The police officer withdrew, and, in a few moments, returned with his superior officer, and asked the defendant if he had any whisky on the premises; the defendant answered in the affirmative; the officer then asked if the defendant had a permit, and again received an affirmative answer, and the defendant exhibited that document.
The officer asked where the liquor was kept, and a closet was indicated to him by the defendant.
The patrolman then proceeded to examine the contents of the closet, and to check up the defendant's prescriptions for liquor, and to compare the supply of liquor on hand with the prescriptions, and to search the premises. The result of that visitation is what the defendant believes should be excluded from evidence at his trial.
The police officer has twice testified under oath that he did not observe or note any violation of law, before he made the search and seizure in question.
The government contends that the motion should be denied, first, because the defendant, being a mere licensee, cannot complain of an illegal search and seizure; second, that the police officer had the right to inspect the records of the defendant relating to the sale of intoxicating liquors; and, third, that, no matter how the evidence was obtained, the government may use it upon the trial.
These contentions will be examined in the order in which they are advanced.
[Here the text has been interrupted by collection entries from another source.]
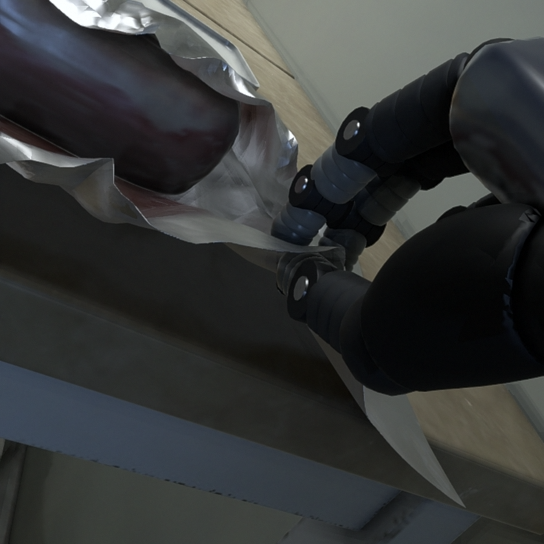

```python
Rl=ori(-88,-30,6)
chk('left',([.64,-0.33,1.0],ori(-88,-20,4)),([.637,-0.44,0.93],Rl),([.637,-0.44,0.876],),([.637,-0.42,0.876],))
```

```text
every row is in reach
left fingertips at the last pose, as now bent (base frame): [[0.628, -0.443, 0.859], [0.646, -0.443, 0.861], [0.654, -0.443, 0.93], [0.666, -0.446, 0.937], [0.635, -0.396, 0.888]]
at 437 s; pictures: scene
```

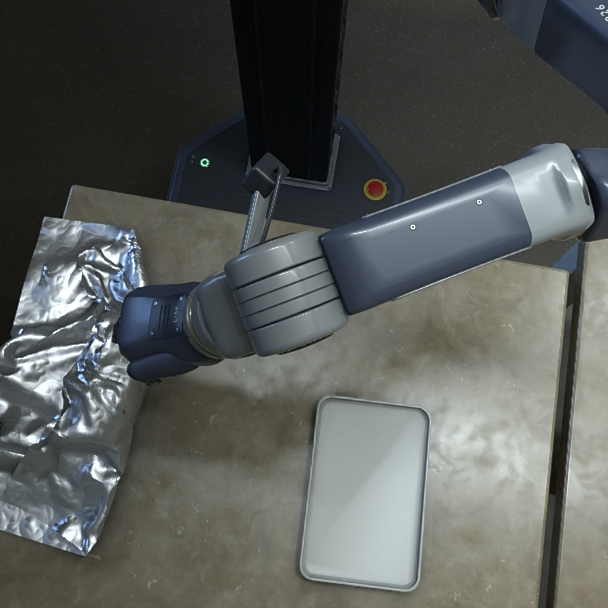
The government relies upon the language of the permit, to sustain its first contention; so far as pertinent, it is as follows:
To decide that a patrolman who is a member of the police department of the city of New York is an "officer of the Bureau of Prohibition" would result in transferring a municipal employee into an agent of the federal government without the act or sanction of the National Legislature, something that this court has not the power to do.
The government also urges that one holding a permit waives his constitutional rights against illegal search and seizure. No authority is cited to sustain the contention.
The suggestion is novel, that, by obtaining a permit under section 6 of title 2 of the National Prohibition Act (27 USCA § 16), one is relegated to an inferior type of citizenship, and, during the life of the permit, he is subject to a disability not shared by his fellow citizens. The plain aspect of the matter is that, by obtaining such a permit, the holder engages to abide by the law and regulations under which it is issued, and no special power is conferred upon any governmental agency, whether national, state, or municipal, nor could it be by the licensee, which is in excess of the powers lawfully confided to public officials.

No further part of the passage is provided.